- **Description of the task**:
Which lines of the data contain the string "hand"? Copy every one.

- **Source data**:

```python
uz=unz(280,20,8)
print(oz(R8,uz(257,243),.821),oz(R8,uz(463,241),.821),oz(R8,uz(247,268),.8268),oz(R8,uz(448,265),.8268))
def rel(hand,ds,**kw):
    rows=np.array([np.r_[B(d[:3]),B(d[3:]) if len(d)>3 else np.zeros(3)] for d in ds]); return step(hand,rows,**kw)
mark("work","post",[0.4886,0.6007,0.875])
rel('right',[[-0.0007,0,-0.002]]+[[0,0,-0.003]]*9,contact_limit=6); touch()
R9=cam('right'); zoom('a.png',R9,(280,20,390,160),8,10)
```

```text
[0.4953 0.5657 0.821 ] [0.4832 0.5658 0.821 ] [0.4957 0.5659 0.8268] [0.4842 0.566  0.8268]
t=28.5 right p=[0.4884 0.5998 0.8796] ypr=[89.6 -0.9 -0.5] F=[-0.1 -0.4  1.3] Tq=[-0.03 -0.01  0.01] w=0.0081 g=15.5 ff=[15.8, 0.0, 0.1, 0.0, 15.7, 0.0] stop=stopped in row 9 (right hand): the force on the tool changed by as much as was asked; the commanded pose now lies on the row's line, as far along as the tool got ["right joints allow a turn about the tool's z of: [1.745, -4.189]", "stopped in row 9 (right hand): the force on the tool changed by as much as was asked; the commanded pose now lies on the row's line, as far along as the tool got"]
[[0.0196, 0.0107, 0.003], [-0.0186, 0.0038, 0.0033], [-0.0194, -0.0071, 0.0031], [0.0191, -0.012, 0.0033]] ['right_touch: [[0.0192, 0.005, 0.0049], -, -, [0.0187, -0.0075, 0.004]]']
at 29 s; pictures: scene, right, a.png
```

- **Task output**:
def rel(hand,ds,**kw):
    rows=np.array([np.r_[B(d[:3]),B(d[3:]) if len(d)>3 else np.zeros(3)] for d in ds]); return step(hand,rows,**kw)
t=28.5 right p=[0.4884 0.5998 0.8796] ypr=[89.6 -0.9 -0.5] F=[-0.1 -0.4  1.3] Tq=[-0.03 -0.01  0.01] w=0.0081 g=15.5 ff=[15.8, 0.0, 0.1, 0.0, 15.7, 0.0] stop=stopped in row 9 (right hand): the force on the tool changed by as much as was asked; the commanded pose now lies on the row's line, as far along as the tool got ["right joints allow a turn about the tool's z of: [1.745, -4.189]", "stopped in row 9 (right hand): the force on the tool changed by as much as was asked; the commanded pose now lies on the row's line, as far along as the tool got"]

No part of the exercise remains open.